Затем повернулся, как бы собираясь уйти.
– Нет! – дико закричала Элизабет, хватаясь за руку Роберта, и второй раз за последние двадцать четыре часа случилось так, что она пыталась помешать кому-то пролить кровь Яна Торнтона. – Я не допущу этого, Роберт, слышишь? Он не во всем…
– Это не твое дело, Элизабет, – отрезал Роберт, слишком разгневанный, чтобы ее слушать. Освободив свою руку, сказал: – Берта уже в карете у подъезда. Обойди с дальней стороны дом и садись к ней.
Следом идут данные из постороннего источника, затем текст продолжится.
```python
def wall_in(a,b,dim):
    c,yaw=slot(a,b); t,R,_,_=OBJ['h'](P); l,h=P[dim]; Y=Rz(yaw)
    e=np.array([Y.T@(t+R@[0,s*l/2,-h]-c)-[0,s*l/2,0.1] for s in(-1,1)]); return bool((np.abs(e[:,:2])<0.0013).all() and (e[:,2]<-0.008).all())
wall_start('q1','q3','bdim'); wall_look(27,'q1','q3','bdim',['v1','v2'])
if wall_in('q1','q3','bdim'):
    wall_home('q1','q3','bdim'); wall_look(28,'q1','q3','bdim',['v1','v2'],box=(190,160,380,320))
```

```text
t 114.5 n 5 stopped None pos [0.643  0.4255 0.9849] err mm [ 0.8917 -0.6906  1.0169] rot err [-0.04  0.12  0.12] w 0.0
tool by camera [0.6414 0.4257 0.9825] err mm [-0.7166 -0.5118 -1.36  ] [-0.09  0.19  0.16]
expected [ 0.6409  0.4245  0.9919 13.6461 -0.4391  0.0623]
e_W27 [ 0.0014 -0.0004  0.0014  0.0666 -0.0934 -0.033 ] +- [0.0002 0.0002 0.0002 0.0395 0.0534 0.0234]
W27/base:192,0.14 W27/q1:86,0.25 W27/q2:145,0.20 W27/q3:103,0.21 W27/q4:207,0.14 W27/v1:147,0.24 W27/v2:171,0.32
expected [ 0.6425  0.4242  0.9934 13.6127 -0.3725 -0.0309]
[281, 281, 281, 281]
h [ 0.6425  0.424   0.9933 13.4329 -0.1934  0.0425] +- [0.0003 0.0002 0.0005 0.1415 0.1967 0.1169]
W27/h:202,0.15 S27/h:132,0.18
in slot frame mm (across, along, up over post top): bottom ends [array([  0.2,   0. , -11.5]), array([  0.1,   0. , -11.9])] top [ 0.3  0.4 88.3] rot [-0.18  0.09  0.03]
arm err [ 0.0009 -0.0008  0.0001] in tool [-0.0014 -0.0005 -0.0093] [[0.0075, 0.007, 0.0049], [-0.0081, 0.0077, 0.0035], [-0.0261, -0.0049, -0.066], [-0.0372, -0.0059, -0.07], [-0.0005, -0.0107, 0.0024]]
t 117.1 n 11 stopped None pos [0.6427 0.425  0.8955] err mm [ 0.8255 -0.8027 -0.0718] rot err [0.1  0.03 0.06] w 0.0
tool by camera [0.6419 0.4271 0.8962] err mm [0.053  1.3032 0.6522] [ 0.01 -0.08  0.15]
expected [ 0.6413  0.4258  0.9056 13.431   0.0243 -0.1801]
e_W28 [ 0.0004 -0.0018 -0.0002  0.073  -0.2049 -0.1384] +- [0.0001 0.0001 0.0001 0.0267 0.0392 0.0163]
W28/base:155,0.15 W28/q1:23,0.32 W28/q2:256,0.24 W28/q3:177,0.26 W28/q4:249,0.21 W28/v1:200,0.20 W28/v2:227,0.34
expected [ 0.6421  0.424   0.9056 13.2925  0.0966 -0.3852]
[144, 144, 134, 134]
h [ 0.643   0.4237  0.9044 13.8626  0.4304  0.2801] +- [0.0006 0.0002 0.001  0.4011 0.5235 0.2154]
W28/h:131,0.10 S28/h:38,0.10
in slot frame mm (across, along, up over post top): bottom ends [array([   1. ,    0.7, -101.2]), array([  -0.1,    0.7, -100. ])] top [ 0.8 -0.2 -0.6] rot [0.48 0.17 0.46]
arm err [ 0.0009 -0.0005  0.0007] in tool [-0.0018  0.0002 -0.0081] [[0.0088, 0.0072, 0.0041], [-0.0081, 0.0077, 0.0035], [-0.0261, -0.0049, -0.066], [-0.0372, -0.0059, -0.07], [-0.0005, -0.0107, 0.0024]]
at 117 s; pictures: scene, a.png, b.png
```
С этим человеком, – сказал он с едким сарказмом, – мне надо кое-что обсудить.
– Ты не можешь, – снова попыталась Элизабет, но убийственный тон Яна Торнтона заставил ее похолодеть.
– Убирайтесь отсюда! – сказал он сквозь зубы, и если Элизабет хотела проигнорировать приказание Роберта, то Ян Торнтон заставил ее содрогнуться.
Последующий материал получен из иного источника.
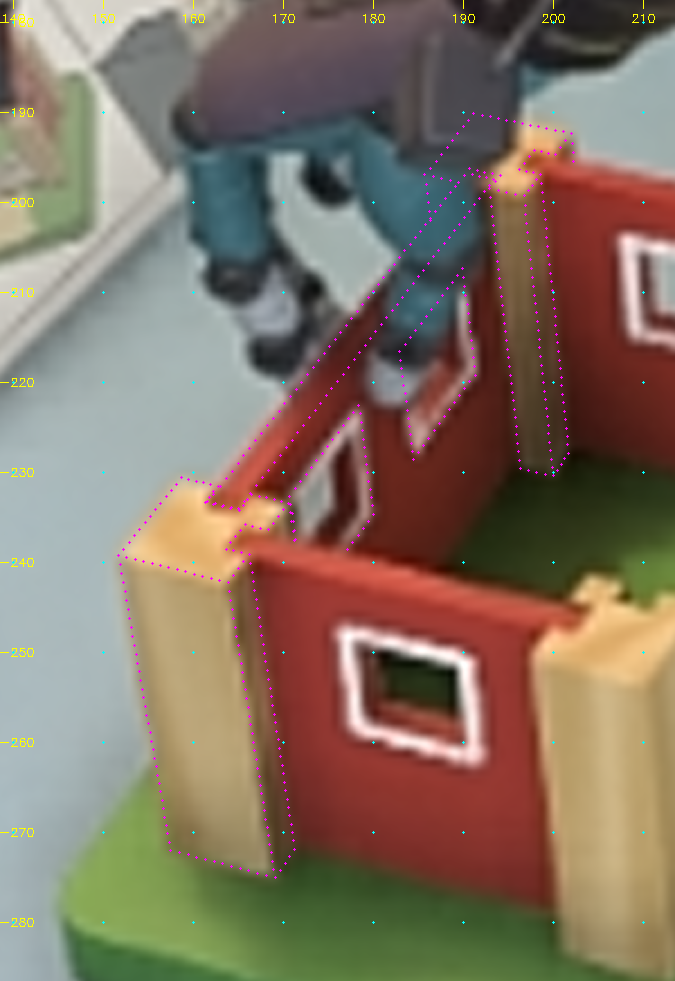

Ее грудь сжалась от испуга, она посмотрела на его застывшее лицо, где на скулах играли желваки, а затем на Роберта. Неуверенная, ухудшит ли ее присутствие ситуацию или предотвратит несчастье, снова обратилась к Роберту:
– Пожалуйста, обещай мне, что ничего не сделаешь до завтра, когда у нас будет время подумать и поговорить.
Элизабет смотрела, как он делал геркулесово усилие, чтобы не напугать ее еще больше и согласиться с ее словами.
– Прекрасно, – резко сказал он. – Я задержусь только на минуту. А теперь иди к моей карете, пока толпа, смотрящая на всю эту сцену снаружи, не решит войти сюда, где не только видно, но и слышно.
Элизабет почувствовала себя плохо, когда она вышла из оранжереи и увидела, как много людей из бального зала собралось в саду. Тут были Пенелопа, Джорджина и другие, и выражение их лиц было разным – от веселого любопытства у людей постарше до ледяного осуждения у молодых.
Вскоре брат подошел к карете и сел в нее. Его поведение было более сдержанным, чем раньше.
– Дело улажено, – сказал Роберт, но как она ни умоляла его, он отказался сказать больше.
Чувствуя себя беспомощной и несчастной, Элизабет откинулась на спинку сиденья, слушая Берту, которая шмыгала носом, предчувствуя те обвинения, которые, безусловно, обрушит на нее Люсинда Трокмортон-Джоунс.
– Моя записка не могла дойти до тебя раньше, чем два часа назад, – прошептала Элизабет через несколько минут. – Как ты сумел приехать сюда так быстро?
– Я не получал твоей записки, – холодно сказал он, – сегодня Люсинда почувствовала себя достаточно хорошо, чтобы ненадолго спуститься вниз. Когда я сказал ей, куда ты поехала на уик-энд, она рассказала кое-что поразительное о том, какого сорта развлечения допускает твоя подруга Хариса на загородных вечерах. Я выехал три часа назад, чтобы привезти тебя и Берту домой пораньше. К сожалению, приехал слишком поздно.